I should feel shame at profiting from these events. But I don't. The sense of schadenfreude goes back over a decade, to the day when I was myself plastered over the front page of the News of the World on 8 May 1994. Little did I realise on that black day just how beneficial to my career the experience would eventually turn out to be.

I had been accused of having sex in Barbados with a gay man, Adam Morris, a student who, though aged 20, was under the age of consent, which was then 21. (Ironically, the law changed to 18 later that summer.) It was actually a rather innocent week, recorded in holiday snaps and similar to previous holidays I had enjoyed there, including one in the company of Michael Portillo and John Whittingdale and their respective wives. But the photographs were stolen by a jealous fellow-student, Paul Birrell, who sold them to the News of the World for a reported £10,000. And they certainly looked exotic and incriminating.

The basic allegation was that a lawmaker was a lawbreaker. Whatever my arguments with the details, the overall story was probably justified. I had acted irresponsibly, considering that I was employed by HM Government to uphold party discipline, and was perceived to have fallen short of the standards expected at the time.

I only got wind of the story when my colleague David Davis, the neighbouring MP and junior minister (ironically, now Mr Blunkett's Tory shadow) phoned me on the Saturday lunchtime at my constituency home to say that Downing Street had informed him that the paper had been in touch with them. "Get the hell out of your house, and get over to me now," he said.

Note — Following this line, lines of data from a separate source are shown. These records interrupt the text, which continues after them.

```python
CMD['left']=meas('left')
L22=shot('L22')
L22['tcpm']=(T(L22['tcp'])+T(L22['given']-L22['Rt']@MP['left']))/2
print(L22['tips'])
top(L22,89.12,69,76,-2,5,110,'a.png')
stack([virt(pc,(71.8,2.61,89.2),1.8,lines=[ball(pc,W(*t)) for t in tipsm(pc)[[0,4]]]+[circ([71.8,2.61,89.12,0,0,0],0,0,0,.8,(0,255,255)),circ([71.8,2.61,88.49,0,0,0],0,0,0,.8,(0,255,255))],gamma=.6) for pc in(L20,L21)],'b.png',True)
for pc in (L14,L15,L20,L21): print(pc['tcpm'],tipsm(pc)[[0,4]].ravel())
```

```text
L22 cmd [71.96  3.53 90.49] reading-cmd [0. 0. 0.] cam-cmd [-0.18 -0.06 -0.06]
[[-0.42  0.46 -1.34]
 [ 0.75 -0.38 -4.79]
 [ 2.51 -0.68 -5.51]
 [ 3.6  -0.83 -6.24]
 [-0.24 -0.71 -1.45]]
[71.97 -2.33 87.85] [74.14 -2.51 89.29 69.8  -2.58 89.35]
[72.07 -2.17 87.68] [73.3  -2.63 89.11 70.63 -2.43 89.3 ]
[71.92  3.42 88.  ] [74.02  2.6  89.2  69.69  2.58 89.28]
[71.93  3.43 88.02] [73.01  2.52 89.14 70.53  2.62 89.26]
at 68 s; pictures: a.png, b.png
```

Utterly terrified, I drove the 40 miles to him so fast that I even picked up a speeding ticket. Nobody, except my neighbours, who looked after my house in my absence, knew where I was.

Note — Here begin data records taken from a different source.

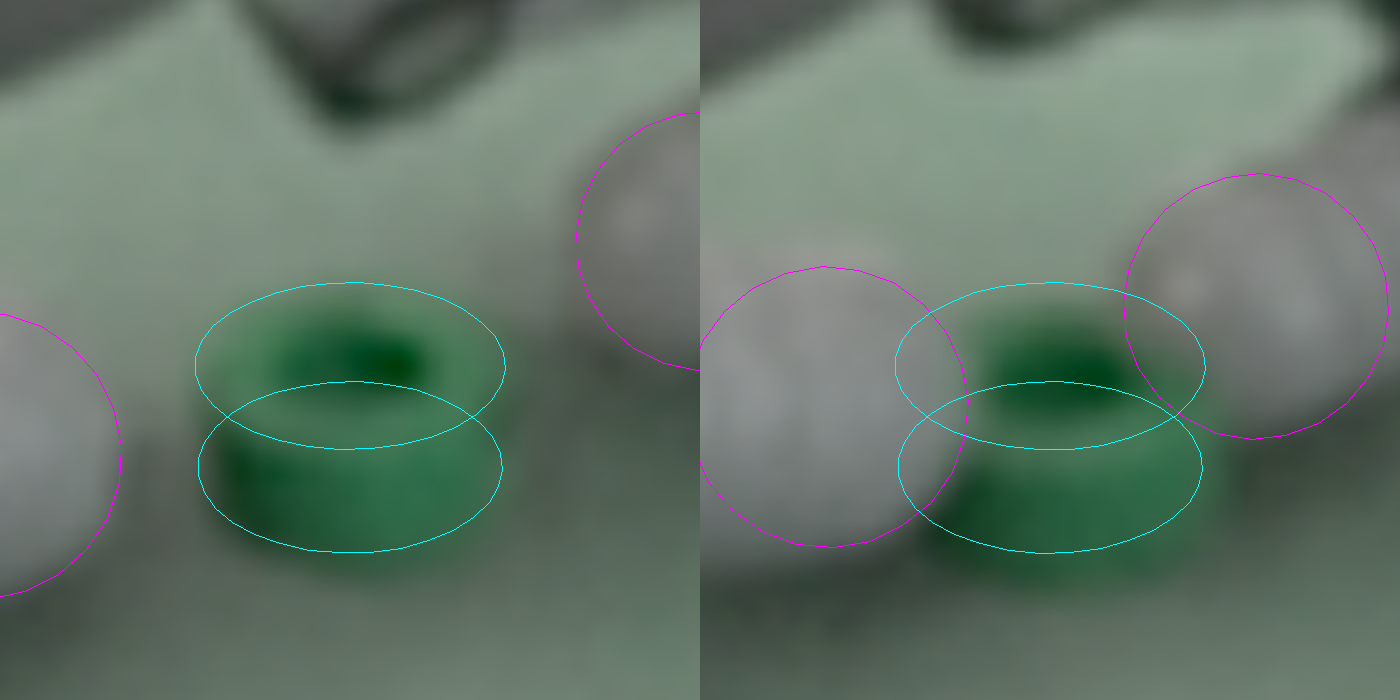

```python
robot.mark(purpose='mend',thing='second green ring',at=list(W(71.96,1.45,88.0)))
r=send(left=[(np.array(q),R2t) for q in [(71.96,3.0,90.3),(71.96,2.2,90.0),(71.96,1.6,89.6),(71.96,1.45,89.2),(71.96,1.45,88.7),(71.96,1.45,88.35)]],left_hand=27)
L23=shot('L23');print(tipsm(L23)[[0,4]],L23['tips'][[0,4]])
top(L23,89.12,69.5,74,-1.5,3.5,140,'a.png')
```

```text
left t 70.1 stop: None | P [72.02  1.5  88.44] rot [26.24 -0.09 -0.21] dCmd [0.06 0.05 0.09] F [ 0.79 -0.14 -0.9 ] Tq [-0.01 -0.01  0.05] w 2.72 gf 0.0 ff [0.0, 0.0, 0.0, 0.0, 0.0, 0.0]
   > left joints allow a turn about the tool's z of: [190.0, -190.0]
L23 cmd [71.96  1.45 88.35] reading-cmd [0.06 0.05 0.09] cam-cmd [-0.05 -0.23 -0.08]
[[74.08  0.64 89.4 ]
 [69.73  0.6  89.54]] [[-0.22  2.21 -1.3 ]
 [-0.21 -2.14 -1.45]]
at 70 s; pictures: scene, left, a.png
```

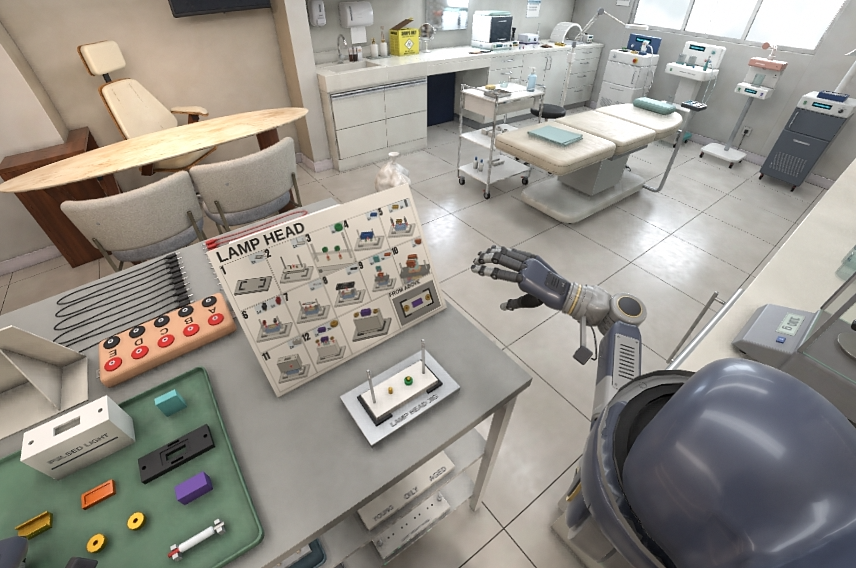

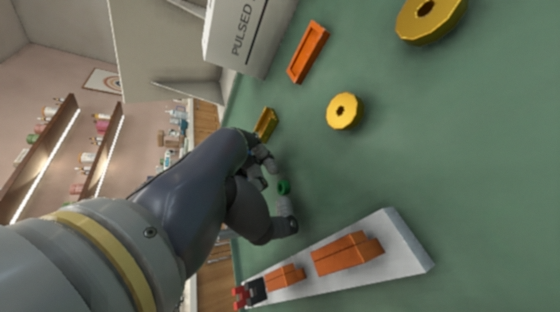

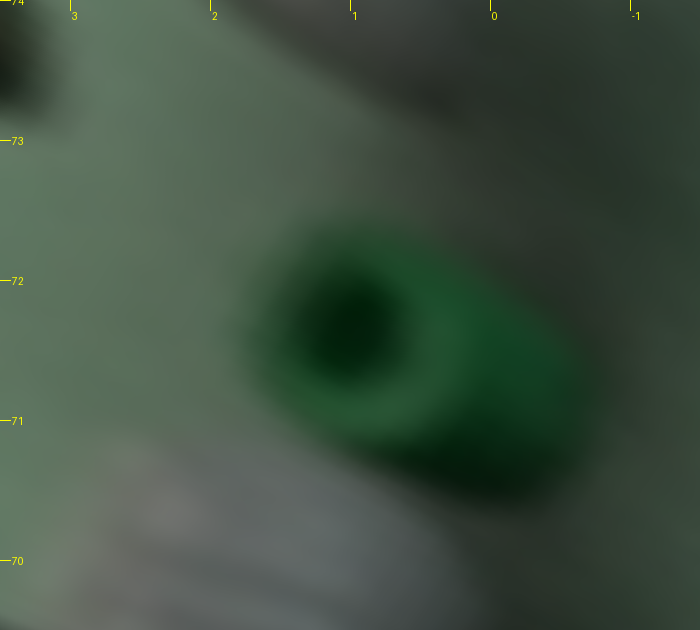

There then followed an afternoon waiting for the first edition of the paper to be faxed to Davis's home. But he had already taken complete control of my brain and advised that, in the wake of the "back to basics" furore that had earlier claimed Tim Yeo, and the earlier David Mellor saga, there was no way I could survive a subsequent media squall by trying to "tough it out".

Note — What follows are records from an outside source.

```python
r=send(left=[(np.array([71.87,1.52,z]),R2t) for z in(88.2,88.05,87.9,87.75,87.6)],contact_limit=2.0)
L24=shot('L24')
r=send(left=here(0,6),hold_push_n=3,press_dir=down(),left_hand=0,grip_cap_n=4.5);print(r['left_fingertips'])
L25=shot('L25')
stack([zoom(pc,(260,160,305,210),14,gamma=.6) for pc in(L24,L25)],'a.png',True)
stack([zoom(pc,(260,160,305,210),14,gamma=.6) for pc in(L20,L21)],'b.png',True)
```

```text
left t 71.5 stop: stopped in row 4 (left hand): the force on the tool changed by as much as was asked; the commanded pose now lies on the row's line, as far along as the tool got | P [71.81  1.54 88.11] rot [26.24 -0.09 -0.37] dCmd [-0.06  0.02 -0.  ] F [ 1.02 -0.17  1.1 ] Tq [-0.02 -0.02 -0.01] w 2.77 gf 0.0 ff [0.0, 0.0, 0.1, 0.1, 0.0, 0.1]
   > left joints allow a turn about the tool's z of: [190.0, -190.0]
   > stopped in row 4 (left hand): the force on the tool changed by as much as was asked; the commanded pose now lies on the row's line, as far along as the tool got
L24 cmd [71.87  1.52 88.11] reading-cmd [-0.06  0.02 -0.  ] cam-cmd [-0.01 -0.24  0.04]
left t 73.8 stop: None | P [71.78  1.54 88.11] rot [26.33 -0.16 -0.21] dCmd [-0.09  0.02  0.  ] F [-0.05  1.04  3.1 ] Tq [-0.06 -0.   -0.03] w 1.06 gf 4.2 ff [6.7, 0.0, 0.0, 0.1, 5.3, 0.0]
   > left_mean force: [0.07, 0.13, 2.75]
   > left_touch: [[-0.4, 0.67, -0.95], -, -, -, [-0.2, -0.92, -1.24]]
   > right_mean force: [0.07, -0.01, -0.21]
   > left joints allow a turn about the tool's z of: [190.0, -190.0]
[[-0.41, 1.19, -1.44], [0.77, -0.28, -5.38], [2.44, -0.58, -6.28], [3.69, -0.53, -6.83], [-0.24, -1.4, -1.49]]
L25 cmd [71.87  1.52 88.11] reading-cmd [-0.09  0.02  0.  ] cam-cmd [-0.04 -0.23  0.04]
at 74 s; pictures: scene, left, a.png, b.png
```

In these circumstances, I decided that I didn't want to cling on, only to be dumped by "the system" a week later. Upon receiving the gory details of the front page, and once the other papers' last-edition deadlines had passed, I faxed a one-line statement at 1am to Chris Moncrieff of the Press Association, saying that I had left the government. So, apart from the NotW and a small column in its sister paper, The Sunday Times, the first that the country knew of my resignation was the hard fact on all the Sunday news bulletins. This was the signal for the ratpack to descend in force on my empty constituency home, where they camped for 24 hours until it was obvious to all that I was in hiding.

Was I a coward for caving in without even trying to fight? There is no right or wrong way to handle a scandal - but you do need a confidant with a clear head, such as I had in Davis. Mr Blunkett desperately needs such a figure. Unlike the Home Secretary, I was a minor functionary and utterly dispensable. I decided that getting out quick with the minimum of publicity was the safest and, in the long run, most comfortable option. Remember that, at the time, the press was in full cry against a weak and incompetent government, so it just couldn't afford any further scandal - although there were several more to follow. I also knew that I would be distracted and thus unable to carry out my formal duties. If I remained in office, I would be living in fear of subsequent Sunday papers.

To be honest, I didn't feel that my world had ended, and I wasn't traumatised. In fact, I was more relieved than I expected. Since then, only the thought of the ratpack outside my home has ever filled me with dread.

Nothing has changed here for subsequent victims, and David Blunkett will probably also find that this same ratpack pressure will intensify. In the end, if he goes, it will be as much because of this daily media harassment, that will surely get to him (and to Downing Street) as the rights and wrongs of his battles with Mrs Quinn.